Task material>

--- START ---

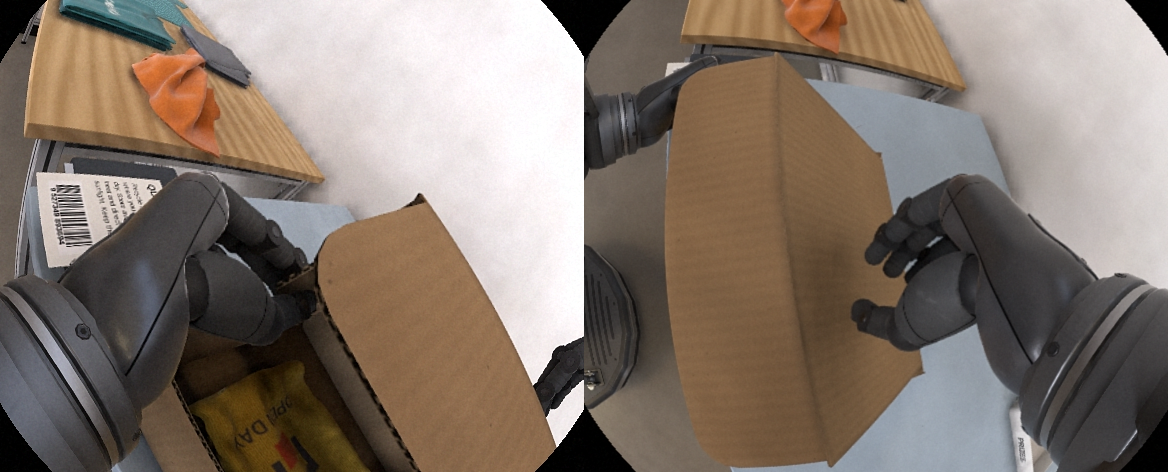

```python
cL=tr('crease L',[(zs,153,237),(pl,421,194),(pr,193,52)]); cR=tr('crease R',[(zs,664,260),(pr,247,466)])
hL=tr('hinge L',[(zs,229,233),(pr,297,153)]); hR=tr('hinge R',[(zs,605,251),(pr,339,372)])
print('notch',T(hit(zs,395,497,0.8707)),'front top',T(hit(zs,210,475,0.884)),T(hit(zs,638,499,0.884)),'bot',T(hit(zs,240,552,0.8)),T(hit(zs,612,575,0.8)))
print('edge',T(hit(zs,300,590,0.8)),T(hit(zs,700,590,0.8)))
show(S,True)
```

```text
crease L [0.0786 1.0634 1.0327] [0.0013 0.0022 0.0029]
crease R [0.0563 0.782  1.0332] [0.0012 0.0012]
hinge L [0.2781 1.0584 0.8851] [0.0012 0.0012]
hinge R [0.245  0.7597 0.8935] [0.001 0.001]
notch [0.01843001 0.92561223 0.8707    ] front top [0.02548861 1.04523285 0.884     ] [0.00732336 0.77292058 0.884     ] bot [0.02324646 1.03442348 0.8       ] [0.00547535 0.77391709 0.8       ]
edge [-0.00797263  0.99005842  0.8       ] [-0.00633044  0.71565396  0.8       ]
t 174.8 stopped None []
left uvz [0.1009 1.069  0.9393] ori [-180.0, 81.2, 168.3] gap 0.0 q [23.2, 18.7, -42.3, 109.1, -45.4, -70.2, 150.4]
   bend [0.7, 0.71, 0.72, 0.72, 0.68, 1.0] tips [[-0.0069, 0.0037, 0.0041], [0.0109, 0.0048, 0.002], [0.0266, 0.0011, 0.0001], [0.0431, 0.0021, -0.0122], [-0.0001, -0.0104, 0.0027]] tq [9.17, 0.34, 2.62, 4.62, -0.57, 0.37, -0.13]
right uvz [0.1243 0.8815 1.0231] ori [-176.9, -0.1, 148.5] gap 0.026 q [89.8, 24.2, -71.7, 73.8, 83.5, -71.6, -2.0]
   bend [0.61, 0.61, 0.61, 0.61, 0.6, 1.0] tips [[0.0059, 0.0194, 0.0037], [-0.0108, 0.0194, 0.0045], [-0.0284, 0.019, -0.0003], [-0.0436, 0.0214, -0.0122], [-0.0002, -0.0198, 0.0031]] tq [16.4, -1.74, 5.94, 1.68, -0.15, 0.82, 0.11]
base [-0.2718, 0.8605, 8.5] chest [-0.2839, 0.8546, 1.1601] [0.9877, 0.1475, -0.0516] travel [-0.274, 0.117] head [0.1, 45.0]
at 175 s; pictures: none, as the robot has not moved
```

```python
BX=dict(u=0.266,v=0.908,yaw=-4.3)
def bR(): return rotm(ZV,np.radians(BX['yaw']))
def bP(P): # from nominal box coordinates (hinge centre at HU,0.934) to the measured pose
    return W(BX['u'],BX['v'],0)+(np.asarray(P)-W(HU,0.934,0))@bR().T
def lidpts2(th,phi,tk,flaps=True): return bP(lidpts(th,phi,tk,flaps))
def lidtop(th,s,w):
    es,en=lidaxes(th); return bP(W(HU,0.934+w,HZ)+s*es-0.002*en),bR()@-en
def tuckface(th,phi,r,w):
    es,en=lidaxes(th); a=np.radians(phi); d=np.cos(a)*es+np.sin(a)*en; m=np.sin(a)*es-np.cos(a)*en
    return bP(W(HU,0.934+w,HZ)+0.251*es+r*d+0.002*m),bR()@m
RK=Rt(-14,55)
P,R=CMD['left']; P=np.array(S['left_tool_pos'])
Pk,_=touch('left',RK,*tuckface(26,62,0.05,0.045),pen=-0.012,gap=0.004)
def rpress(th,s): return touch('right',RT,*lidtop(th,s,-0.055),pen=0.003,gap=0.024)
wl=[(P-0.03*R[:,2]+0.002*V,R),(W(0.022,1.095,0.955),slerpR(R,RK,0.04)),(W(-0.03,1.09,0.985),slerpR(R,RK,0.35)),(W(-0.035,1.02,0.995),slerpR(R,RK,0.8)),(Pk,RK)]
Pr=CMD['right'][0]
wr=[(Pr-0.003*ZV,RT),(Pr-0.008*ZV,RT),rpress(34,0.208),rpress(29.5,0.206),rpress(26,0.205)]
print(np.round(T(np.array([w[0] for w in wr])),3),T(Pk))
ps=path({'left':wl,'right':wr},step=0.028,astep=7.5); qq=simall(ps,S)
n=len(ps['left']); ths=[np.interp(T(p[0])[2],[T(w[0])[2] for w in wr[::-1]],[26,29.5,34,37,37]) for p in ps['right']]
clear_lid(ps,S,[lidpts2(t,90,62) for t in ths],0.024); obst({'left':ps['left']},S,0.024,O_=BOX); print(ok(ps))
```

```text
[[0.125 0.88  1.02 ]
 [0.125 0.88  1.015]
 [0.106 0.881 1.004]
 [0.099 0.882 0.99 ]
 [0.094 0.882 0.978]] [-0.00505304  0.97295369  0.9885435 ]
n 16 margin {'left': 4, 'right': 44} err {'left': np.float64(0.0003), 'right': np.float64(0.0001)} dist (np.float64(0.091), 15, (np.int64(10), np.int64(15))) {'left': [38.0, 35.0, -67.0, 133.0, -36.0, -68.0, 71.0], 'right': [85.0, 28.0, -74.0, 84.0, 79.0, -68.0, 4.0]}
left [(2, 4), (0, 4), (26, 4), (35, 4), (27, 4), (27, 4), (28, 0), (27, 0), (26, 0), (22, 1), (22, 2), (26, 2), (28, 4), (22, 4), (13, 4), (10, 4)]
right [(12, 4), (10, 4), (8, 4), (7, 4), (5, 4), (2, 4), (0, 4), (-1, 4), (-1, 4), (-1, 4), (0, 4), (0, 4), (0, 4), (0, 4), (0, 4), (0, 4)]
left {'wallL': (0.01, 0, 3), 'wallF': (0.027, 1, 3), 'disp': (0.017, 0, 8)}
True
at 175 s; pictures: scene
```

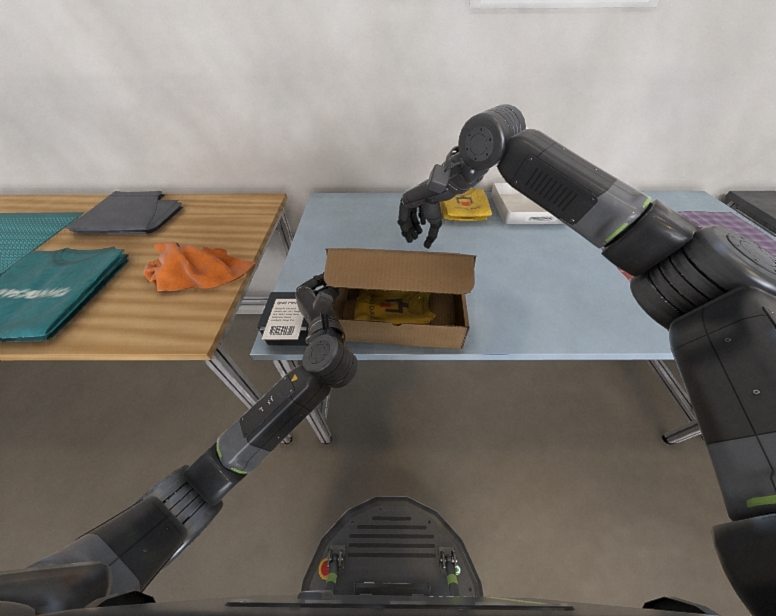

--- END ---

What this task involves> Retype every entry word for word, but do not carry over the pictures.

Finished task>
```python
cL=tr('crease L',[(zs,153,237),(pl,421,194),(pr,193,52)]); cR=tr('crease R',[(zs,664,260),(pr,247,466)])
hL=tr('hinge L',[(zs,229,233),(pr,297,153)]); hR=tr('hinge R',[(zs,605,251),(pr,339,372)])
print('notch',T(hit(zs,395,497,0.8707)),'front top',T(hit(zs,210,475,0.884)),T(hit(zs,638,499,0.884)),'bot',T(hit(zs,240,552,0.8)),T(hit(zs,612,575,0.8)))
print('edge',T(hit(zs,300,590,0.8)),T(hit(zs,700,590,0.8)))
show(S,True)
```

```text
crease L [0.0786 1.0634 1.0327] [0.0013 0.0022 0.0029]
crease R [0.0563 0.782  1.0332] [0.0012 0.0012]
hinge L [0.2781 1.0584 0.8851] [0.0012 0.0012]
hinge R [0.245  0.7597 0.8935] [0.001 0.001]
notch [0.01843001 0.92561223 0.8707    ] front top [0.02548861 1.04523285 0.884     ] [0.00732336 0.77292058 0.884     ] bot [0.02324646 1.03442348 0.8       ] [0.00547535 0.77391709 0.8       ]
edge [-0.00797263  0.99005842  0.8       ] [-0.00633044  0.71565396  0.8       ]
t 174.8 stopped None []
left uvz [0.1009 1.069  0.9393] ori [-180.0, 81.2, 168.3] gap 0.0 q [23.2, 18.7, -42.3, 109.1, -45.4, -70.2, 150.4]
   bend [0.7, 0.71, 0.72, 0.72, 0.68, 1.0] tips [[-0.0069, 0.0037, 0.0041], [0.0109, 0.0048, 0.002], [0.0266, 0.0011, 0.0001], [0.0431, 0.0021, -0.0122], [-0.0001, -0.0104, 0.0027]] tq [9.17, 0.34, 2.62, 4.62, -0.57, 0.37, -0.13]
right uvz [0.1243 0.8815 1.0231] ori [-176.9, -0.1, 148.5] gap 0.026 q [89.8, 24.2, -71.7, 73.8, 83.5, -71.6, -2.0]
   bend [0.61, 0.61, 0.61, 0.61, 0.6, 1.0] tips [[0.0059, 0.0194, 0.0037], [-0.0108, 0.0194, 0.0045], [-0.0284, 0.019, -0.0003], [-0.0436, 0.0214, -0.0122], [-0.0002, -0.0198, 0.0031]] tq [16.4, -1.74, 5.94, 1.68, -0.15, 0.82, 0.11]
base [-0.2718, 0.8605, 8.5] chest [-0.2839, 0.8546, 1.1601] [0.9877, 0.1475, -0.0516] travel [-0.274, 0.117] head [0.1, 45.0]
at 175 s; pictures: none, as the robot has not moved
```

```python
BX=dict(u=0.266,v=0.908,yaw=-4.3)
def bR(): return rotm(ZV,np.radians(BX['yaw']))
def bP(P): # from nominal box coordinates (hinge centre at HU,0.934) to the measured pose
    return W(BX['u'],BX['v'],0)+(np.asarray(P)-W(HU,0.934,0))@bR().T
def lidpts2(th,phi,tk,flaps=True): return bP(lidpts(th,phi,tk,flaps))
def lidtop(th,s,w):
    es,en=lidaxes(th); return bP(W(HU,0.934+w,HZ)+s*es-0.002*en),bR()@-en
def tuckface(th,phi,r,w):
    es,en=lidaxes(th); a=np.radians(phi); d=np.cos(a)*es+np.sin(a)*en; m=np.sin(a)*es-np.cos(a)*en
    return bP(W(HU,0.934+w,HZ)+0.251*es+r*d+0.002*m),bR()@m
RK=Rt(-14,55)
P,R=CMD['left']; P=np.array(S['left_tool_pos'])
Pk,_=touch('left',RK,*tuckface(26,62,0.05,0.045),pen=-0.012,gap=0.004)
def rpress(th,s): return touch('right',RT,*lidtop(th,s,-0.055),pen=0.003,gap=0.024)
wl=[(P-0.03*R[:,2]+0.002*V,R),(W(0.022,1.095,0.955),slerpR(R,RK,0.04)),(W(-0.03,1.09,0.985),slerpR(R,RK,0.35)),(W(-0.035,1.02,0.995),slerpR(R,RK,0.8)),(Pk,RK)]
Pr=CMD['right'][0]
wr=[(Pr-0.003*ZV,RT),(Pr-0.008*ZV,RT),rpress(34,0.208),rpress(29.5,0.206),rpress(26,0.205)]
print(np.round(T(np.array([w[0] for w in wr])),3),T(Pk))
ps=path({'left':wl,'right':wr},step=0.028,astep=7.5); qq=simall(ps,S)
n=len(ps['left']); ths=[np.interp(T(p[0])[2],[T(w[0])[2] for w in wr[::-1]],[26,29.5,34,37,37]) for p in ps['right']]
clear_lid(ps,S,[lidpts2(t,90,62) for t in ths],0.024); obst({'left':ps['left']},S,0.024,O_=BOX); print(ok(ps))
```

```text
[[0.125 0.88  1.02 ]
 [0.125 0.88  1.015]
 [0.106 0.881 1.004]
 [0.099 0.882 0.99 ]
 [0.094 0.882 0.978]] [-0.00505304  0.97295369  0.9885435 ]
n 16 margin {'left': 4, 'right': 44} err {'left': np.float64(0.0003), 'right': np.float64(0.0001)} dist (np.float64(0.091), 15, (np.int64(10), np.int64(15))) {'left': [38.0, 35.0, -67.0, 133.0, -36.0, -68.0, 71.0], 'right': [85.0, 28.0, -74.0, 84.0, 79.0, -68.0, 4.0]}
left [(2, 4), (0, 4), (26, 4), (35, 4), (27, 4), (27, 4), (28, 0), (27, 0), (26, 0), (22, 1), (22, 2), (26, 2), (28, 4), (22, 4), (13, 4), (10, 4)]
right [(12, 4), (10, 4), (8, 4), (7, 4), (5, 4), (2, 4), (0, 4), (-1, 4), (-1, 4), (-1, 4), (0, 4), (0, 4), (0, 4), (0, 4), (0, 4), (0, 4)]
left {'wallL': (0.01, 0, 3), 'wallF': (0.027, 1, 3), 'disp': (0.017, 0, 8)}
True
at 175 s; pictures: scene
```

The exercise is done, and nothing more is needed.